Teraz on wybuchnął śmiechem.
-Już nie jesteśmy razem. Ale nie odbiegaj od tematu, jesteśmy na etapie jak się pogodziłeś ze swoim homo-ja. I co dalej?
-Naprawdę tak cię to interesuje?
-Obiecałem ci, że spróbuję pomóc, chociaż jeszcze nie wiem w czym.
-Okej... Znalazłem faceta na studiach, na pierwszym roku, ale to był dupek.
-Kurwa, kolejny?! – jęknął.
-Jak widać mam do nich pociąg – zażartowałem grobowym tonem – Nawet nie warto o nim wspominać. Był chwilę, popieprzył i zniknął. Taki tam narcyz… Dopiero później, spotkałem Artura.
Tomek wyczuł, że oto dotarliśmy do właściwej historii. Może dlatego, że Artur to pierwszy mój facet, którego mu przedstawiłem, a może dlatego, że uśmiechnąłem się wymawiając jego imię.
-I co nim? – w końcu przerwał ciszę.
-Cóż – dopiłem kawę, namyślając się co odpowiedzieć – Nie wiem od czego zacząć. Byliśmy na tym samym roku scenografii, mieliśmy wspólnych znajomych, a co za tym idzie często widywaliśmy się na imprezach.

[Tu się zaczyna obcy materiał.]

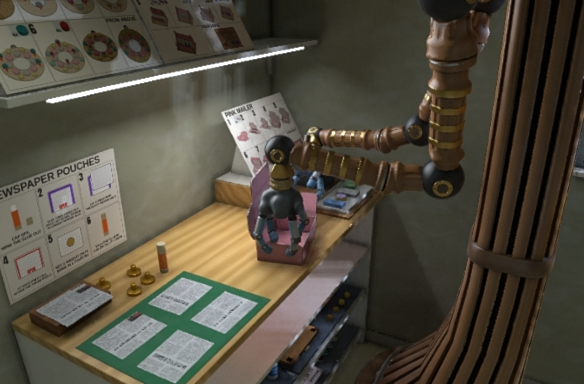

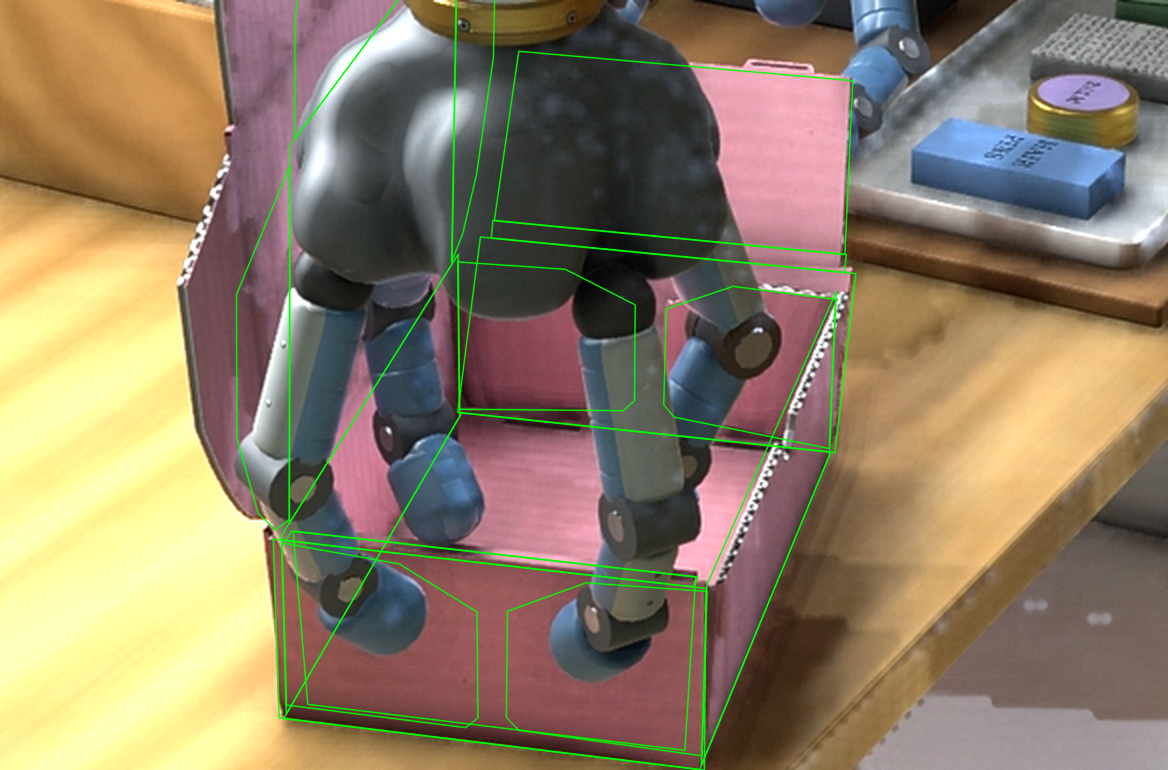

On się nie krył ze swoja orientacją, ja zresztą też niespecjalnie. To znaczy, nie ogłaszałem tego wszem i wobec, ale jak ktoś spytał, to nie przeczyłem. Po którejś z imprez, stało się coś, po czym zaczęliśmy się sobie bardziej przyglądać. Nie pamiętam co to było…
-Akurat – wtrącił Tomek.
-Teraz mi nie przerywaj, bo nie skończę.
-Ok., sory.
Odetchnąłem.
-Spotykaliśmy się coraz częściej, przespaliśmy się ze sobą i… było nam mało – zaśmiałem się – W połowie studiów zamieszkaliśmy ze sobą, wtedy też zmienił kierunek na historię sztuki. Stwierdził, że to jest coś co go naprawdę interesuje. Po roku wyjechał na stypendium do Belgii, myślałem, że oszaleję. Pięć miesięcy ze swoim facetem na skype’ie. Pierdolca dostawałem, z czego znajomi mieli niezły ubaw. W ogóle to uważali nas za parę idealną, a przecież żadna taka nie jest. Zawsze są jakieś spory i nawet całkiem głośne. No nic, skończyłem studia, pracowałem przez jakiś czas z taką jedną kobietą, przy scenografii do spektaklu, on miał praktyki w podstawówce i pracował dorywczo. To był dość intensywny okres, na szczęście kobieta z którą pracowałem poprosiła mnie o współpracę przy swoim kolejnym przedstawieniu, a w międzyczasie pracowałem w Młodzieżowym Domie Kultury, tam pomagałem prowadzącej koła teatralnego - machnąłem ręką - Mniejsza o to, mieliśmy płynność finansową - zaśmiałem się - Na tyle, że kilka razy odwiedziliśmy jego znajomych w Belgii – westchnąłem – chcesz jeszcze pić?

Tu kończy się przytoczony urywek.